Correlation Between Pool and Fastenal
Can any of the company-specific risk be diversified away by investing in both Pool and Fastenal at the same time? Although using a correlation coefficient on its own may not help to predict future stock returns, this module helps to understand the diversifiable risk of combining Pool and Fastenal into the same portfolio, which is an essential part of the fundamental portfolio management process.
By analyzing existing cross correlation between Pool Corporation and Fastenal Company, you can compare the effects of market volatilities on Pool and Fastenal and check how they will diversify away market risk if combined in the same portfolio for a given time horizon. You can also utilize pair trading strategies of matching a long position in Pool with a short position of Fastenal. Check out your portfolio center. Please also check ongoing floating volatility patterns of Pool and Fastenal.
Diversification Opportunities for Pool and Fastenal
Very poor diversification
The 3 months correlation between Pool and Fastenal is 0.85. Overlapping area represents the amount of risk that can be diversified away by holding Pool Corp. and Fastenal Company in the same portfolio, assuming nothing else is changed. The correlation between historical prices or returns on Fastenal and Pool is a relative statistical measure of the degree to which these equity instruments tend to move together. The correlation coefficient measures the extent to which returns on Pool Corporation are associated (or correlated) with Fastenal.

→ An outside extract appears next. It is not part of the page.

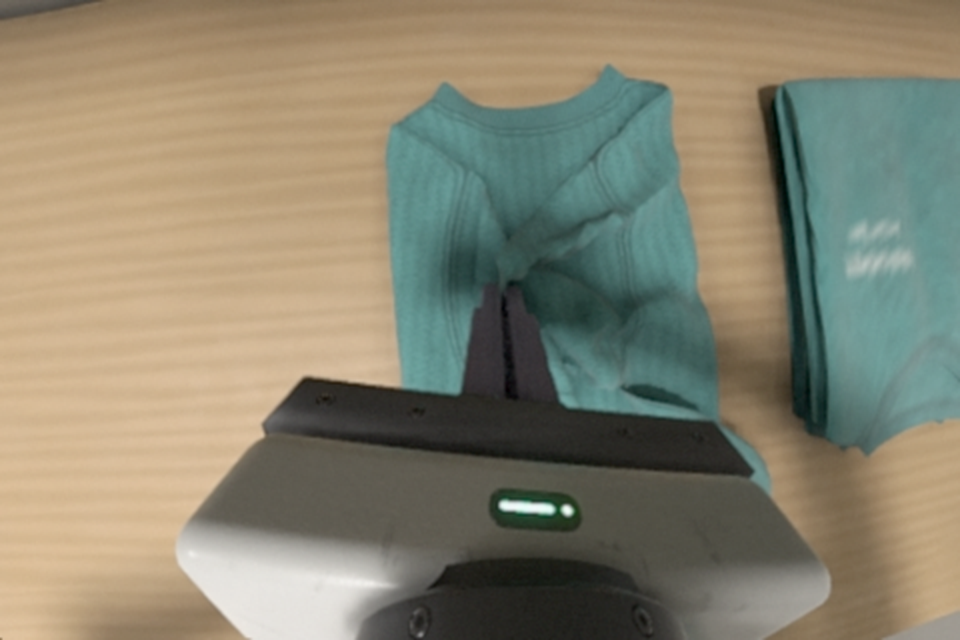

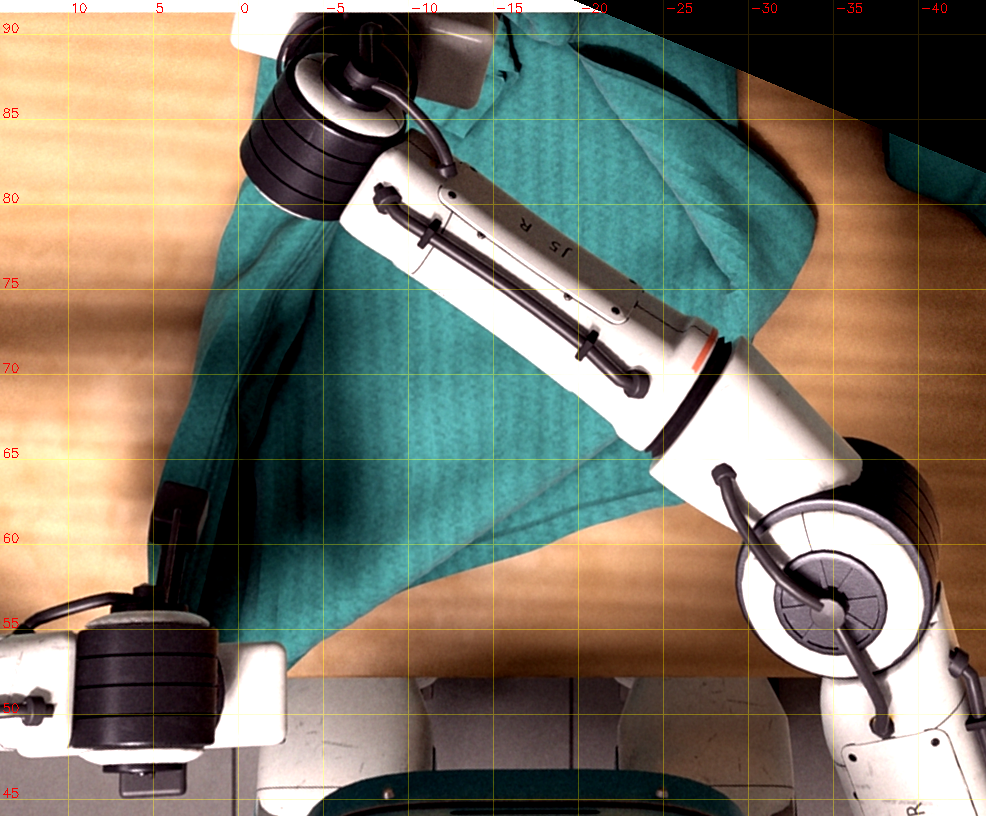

Values of the correlation coefficient range from -1 to +1, where. The correlation of zero (0) is possible when the price movement of Fastenal has no effect on the direction of Pool i.e., Pool and Fastenal go up and down completely randomly.
Pair Corralation between Pool and Fastenal
Given the investment horizon of 90 days Pool Corporation is expected to generate 0.94 times more return on investment than Fastenal. However, Pool Corporation is 1.06 times less risky than Fastenal. It trades about -0.3 of its potential returns per unit of risk. Fastenal Company is currently generating about -0.31 per unit of risk. If you would invest 40,130 in Pool Corporation on January 31, 2024 and sell it today you would lose (3,877) from holding Pool Corporation or give up 9.66% of portfolio value over 90 days.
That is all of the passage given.